Christian interpretations of Virgil's Eclogue 4
Eclogue 4, also known as the Fourth Eclogue is the name of a Latin poem by the Roman poet Virgil. Part of his first major work, the Eclogues, the piece was written around 40 BC, during a time of temporary stability following the Treaty of Brundisium; it was later published in and around the years 39–38 BC. The work describes the birth of a boy, a supposed savior, who once of age will become divine and eventually rule over the world. During late antiquity and the Middle Ages, a desire emerged to view Virgil as a virtuous pagan, and as such, early Christians, such as Roman Emperor Constantine, early Christian theologian Lactantius, and St. Augustine—to varying degrees—reinterpreted the poem to be about the birth of Jesus Christ.
This belief persisted into the Medieval era, with many scholars arguing that Virgil not only prophesied Christ prior to his birth but also that he was a pre-Christian prophet.
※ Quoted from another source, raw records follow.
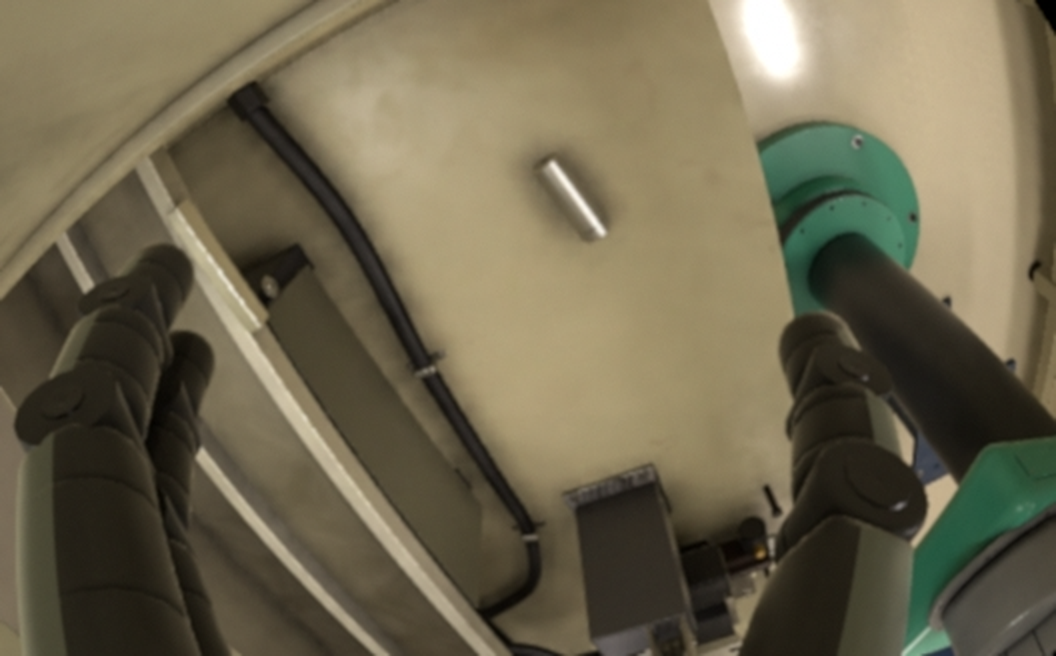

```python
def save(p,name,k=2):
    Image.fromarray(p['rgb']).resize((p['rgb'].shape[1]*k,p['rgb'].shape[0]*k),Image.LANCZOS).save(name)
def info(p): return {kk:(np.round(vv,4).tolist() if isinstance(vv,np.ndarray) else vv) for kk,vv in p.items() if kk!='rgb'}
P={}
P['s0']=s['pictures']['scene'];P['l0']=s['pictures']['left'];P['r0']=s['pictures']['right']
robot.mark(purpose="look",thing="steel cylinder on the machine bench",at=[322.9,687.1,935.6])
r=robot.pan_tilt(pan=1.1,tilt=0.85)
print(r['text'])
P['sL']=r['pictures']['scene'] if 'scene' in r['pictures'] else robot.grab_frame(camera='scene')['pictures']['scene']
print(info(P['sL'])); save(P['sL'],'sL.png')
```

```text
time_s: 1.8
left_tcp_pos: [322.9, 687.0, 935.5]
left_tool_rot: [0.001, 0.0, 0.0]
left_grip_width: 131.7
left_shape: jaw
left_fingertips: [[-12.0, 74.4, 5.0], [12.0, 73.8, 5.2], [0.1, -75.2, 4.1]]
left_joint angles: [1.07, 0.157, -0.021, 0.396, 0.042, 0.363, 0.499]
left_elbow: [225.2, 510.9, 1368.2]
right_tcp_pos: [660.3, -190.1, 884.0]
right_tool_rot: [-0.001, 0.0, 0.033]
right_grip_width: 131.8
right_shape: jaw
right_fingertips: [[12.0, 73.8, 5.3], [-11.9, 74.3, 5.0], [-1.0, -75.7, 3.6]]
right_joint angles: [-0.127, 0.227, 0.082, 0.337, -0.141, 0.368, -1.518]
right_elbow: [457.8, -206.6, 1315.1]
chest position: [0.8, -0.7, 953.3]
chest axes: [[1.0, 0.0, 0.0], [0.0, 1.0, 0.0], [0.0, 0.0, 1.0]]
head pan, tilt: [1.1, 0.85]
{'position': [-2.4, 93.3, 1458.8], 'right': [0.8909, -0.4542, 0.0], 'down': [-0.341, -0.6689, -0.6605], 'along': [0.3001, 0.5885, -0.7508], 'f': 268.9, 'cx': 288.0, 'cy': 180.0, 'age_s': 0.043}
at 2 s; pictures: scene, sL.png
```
Dante Alighieri included Virgil as a main character in his Divine Comedy, and Michelangelo included the Cumaean Sibyl on the ceiling painting of the Sistine Chapel (a reference to the widespread belief that the Sibyl herself prophesied the birth of Christ, and Virgil used her prophecies to craft his poem). Modern scholars, such as Robin Nisbet, tend to eschew this interpretation, arguing that seemingly Judeo-Christian elements of the poem can be explained through means other than divine prophecy.
Background
The scholarly consensus is that Virgil began the hexameter Eclogues (or Bucolics) in 42 BC and it is thought that the collection was published around 39–38 BC, although this is controversial.[1] The Eclogues (from the Greek word for "selections") are a group of ten poems roughly modeled on the bucolic hexameter poetry ("pastoral poetry") of the Hellenistic poet Theocritus. The fourth of these Eclogues can be dated to around 40 BC, during a time when the Roman Civil war seemed to be coming to an end.[2] ‘’Eclogue’’ 4 largely concerns the birth of a child (puer) who will become divine and eventually rule over the world.[3][4][5] Classicist H. J. Rose notes that the poem “is in a sense Messianic, since it contains a prophecy (whether meant seriously or not) of the birth of a wonder-child of more than mortal virtue and power, who shall restore the Golden Age.”[6]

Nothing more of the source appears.